Habre, 73, was president of Chad from 1982-1990, during which time he is alleged to have committed crimes against humanity and torture.

Overview
  • Habre, 73, was president of Chad from 1982-1990, during which time he is alleged to have committed crimes against humanity and torture.
  • Prosecutors are seeking a life sentence.
  • Habre went on trial last July in the Extraordinary African Chambers (CAE), a special tribunal set up in Dakar by the African Union under a deal with Senegal, the first time a country has prosecuted a former leader of another nation for rights abuses.

Prosecutors are seeking a life sentence.

Habre went on trial last July in the Extraordinary African Chambers (CAE), a special tribunal set up in Dakar by the African Union under a deal with Senegal, the first time a country has prosecuted a former leader of another nation for rights abuses.

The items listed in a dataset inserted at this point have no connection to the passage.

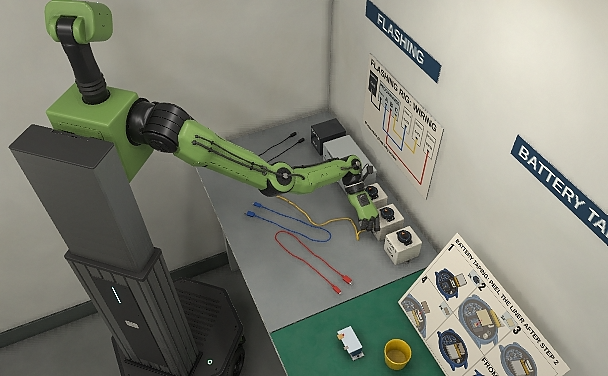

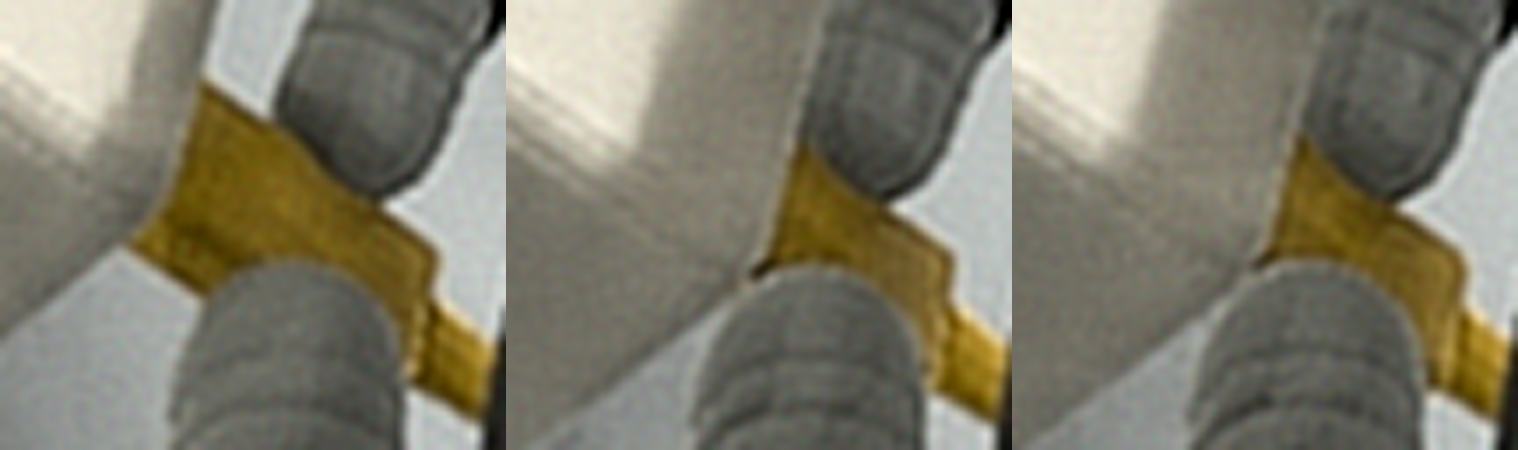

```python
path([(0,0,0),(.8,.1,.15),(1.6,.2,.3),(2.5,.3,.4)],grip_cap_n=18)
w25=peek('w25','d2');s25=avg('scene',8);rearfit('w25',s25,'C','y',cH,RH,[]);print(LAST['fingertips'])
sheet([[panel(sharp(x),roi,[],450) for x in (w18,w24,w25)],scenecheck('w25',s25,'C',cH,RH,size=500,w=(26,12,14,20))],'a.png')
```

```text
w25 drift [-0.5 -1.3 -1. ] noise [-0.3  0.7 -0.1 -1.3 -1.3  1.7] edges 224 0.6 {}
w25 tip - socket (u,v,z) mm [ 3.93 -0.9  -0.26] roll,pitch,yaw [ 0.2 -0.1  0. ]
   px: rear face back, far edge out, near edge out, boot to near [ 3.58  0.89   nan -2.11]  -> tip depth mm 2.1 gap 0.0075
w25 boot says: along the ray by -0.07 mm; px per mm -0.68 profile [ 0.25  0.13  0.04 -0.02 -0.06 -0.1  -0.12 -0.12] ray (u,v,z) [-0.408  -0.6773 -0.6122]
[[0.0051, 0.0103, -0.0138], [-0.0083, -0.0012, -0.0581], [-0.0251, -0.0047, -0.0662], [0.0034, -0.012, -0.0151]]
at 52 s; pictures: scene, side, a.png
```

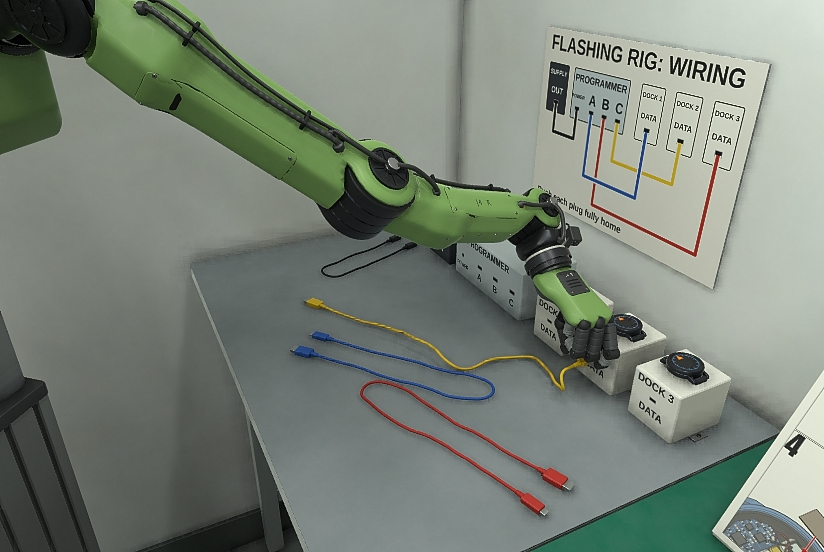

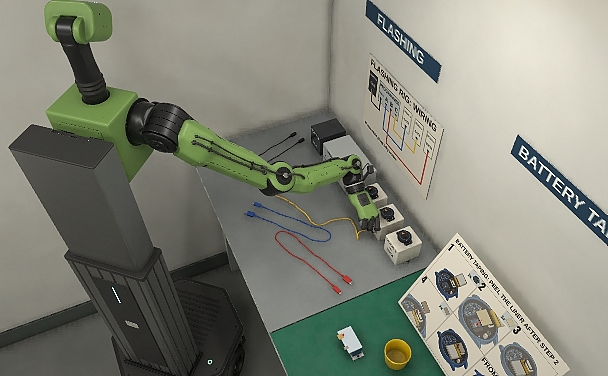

Reed Brody, a lawyer for Human Rights Watch who has spent the last 15 years working with victims to bring Habre to justice, said the landmark case could encourage others to bring similar action.

“The trial of Hissene Habre shows that it is possible for victims, with tenacity and perseverance, to bring their dictator to court,” Reed told AFP on Sunday. “We hope that other survivors, other activists will be inspired by what Habre’s victims have been able to do.”

Often dressed in combat fatigues in line with his “desert fighter” nickname, Habre fled to Senegal after his 1990 ouster by Chad’s current President Idriss Deby.

Habre has declined to address the court, refusing to recognise its authority. Neither he nor his legal team will be in court for Monday’s hearing, they told AFP.

But his court-appointed lawyers will attend and are hoping for an acquittal. “We have developed our arguments sufficiently well to prove that Hissene Habre is innocent,” said Senegalese lawyer Mbeye Sene.

“If the law is correctly applied, we will go straight to an acquittal for Mr Habre,” added Sene.